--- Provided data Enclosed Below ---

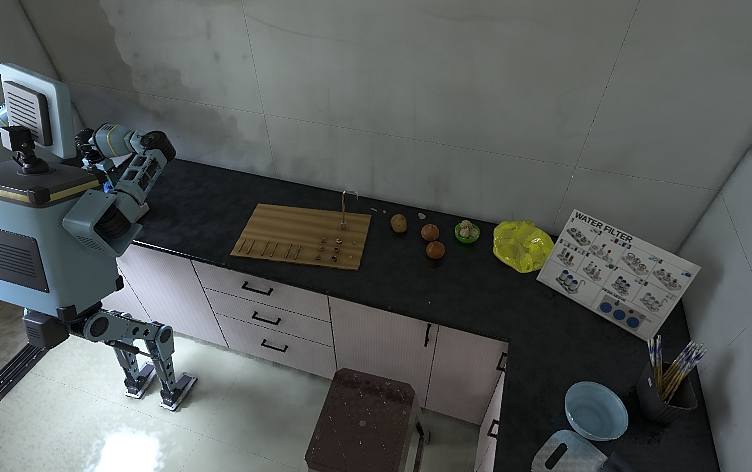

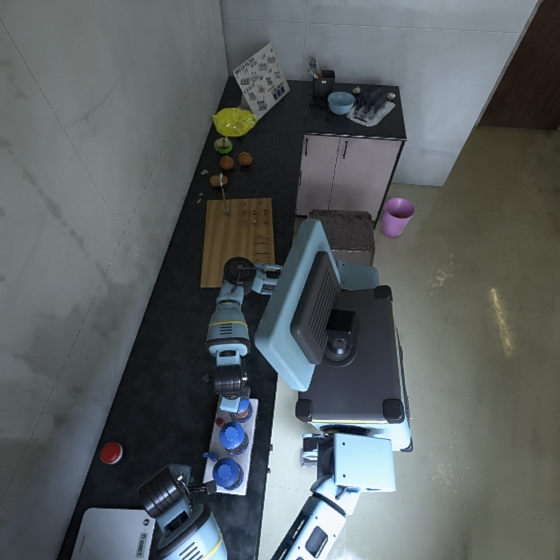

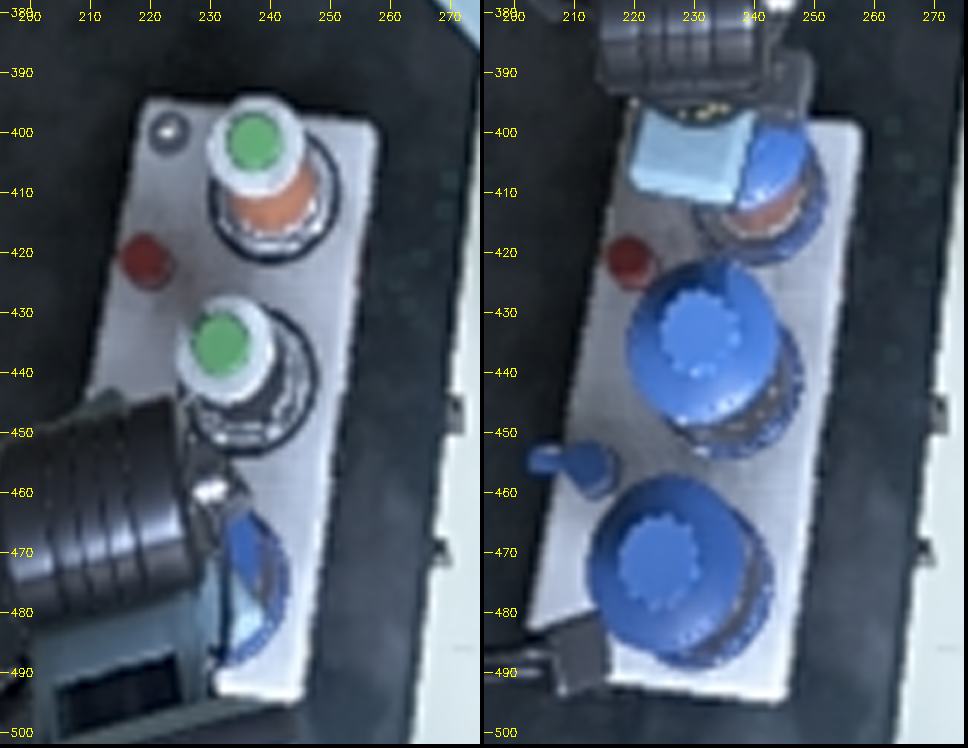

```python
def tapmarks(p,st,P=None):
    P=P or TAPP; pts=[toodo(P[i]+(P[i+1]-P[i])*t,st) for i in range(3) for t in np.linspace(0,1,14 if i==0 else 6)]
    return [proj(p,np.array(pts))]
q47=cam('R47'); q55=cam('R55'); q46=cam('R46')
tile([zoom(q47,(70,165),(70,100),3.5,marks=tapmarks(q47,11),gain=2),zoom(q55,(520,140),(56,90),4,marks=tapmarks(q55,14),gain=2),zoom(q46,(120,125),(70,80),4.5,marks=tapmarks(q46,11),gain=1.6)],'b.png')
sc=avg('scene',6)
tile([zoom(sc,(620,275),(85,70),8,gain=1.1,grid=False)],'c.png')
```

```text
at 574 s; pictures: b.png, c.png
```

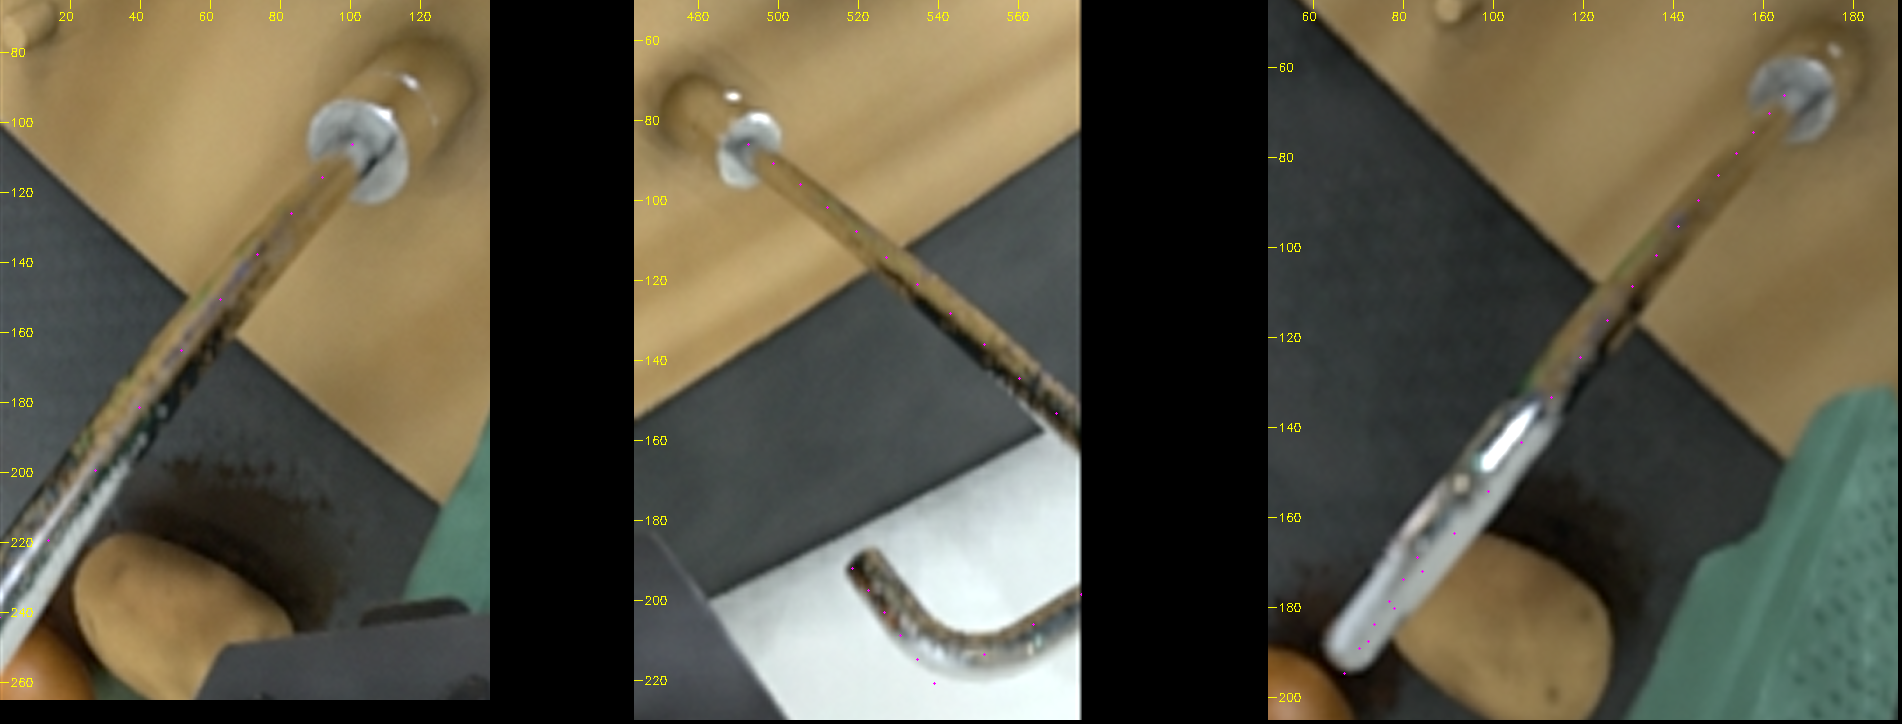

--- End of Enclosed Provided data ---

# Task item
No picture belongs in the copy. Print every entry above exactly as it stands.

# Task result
```python
def tapmarks(p,st,P=None):
    P=P or TAPP; pts=[toodo(P[i]+(P[i+1]-P[i])*t,st) for i in range(3) for t in np.linspace(0,1,14 if i==0 else 6)]
    return [proj(p,np.array(pts))]
q47=cam('R47'); q55=cam('R55'); q46=cam('R46')
tile([zoom(q47,(70,165),(70,100),3.5,marks=tapmarks(q47,11),gain=2),zoom(q55,(520,140),(56,90),4,marks=tapmarks(q55,14),gain=2),zoom(q46,(120,125),(70,80),4.5,marks=tapmarks(q46,11),gain=1.6)],'b.png')
sc=avg('scene',6)
tile([zoom(sc,(620,275),(85,70),8,gain=1.1,grid=False)],'c.png')
```

```text
at 574 s; pictures: b.png, c.png
```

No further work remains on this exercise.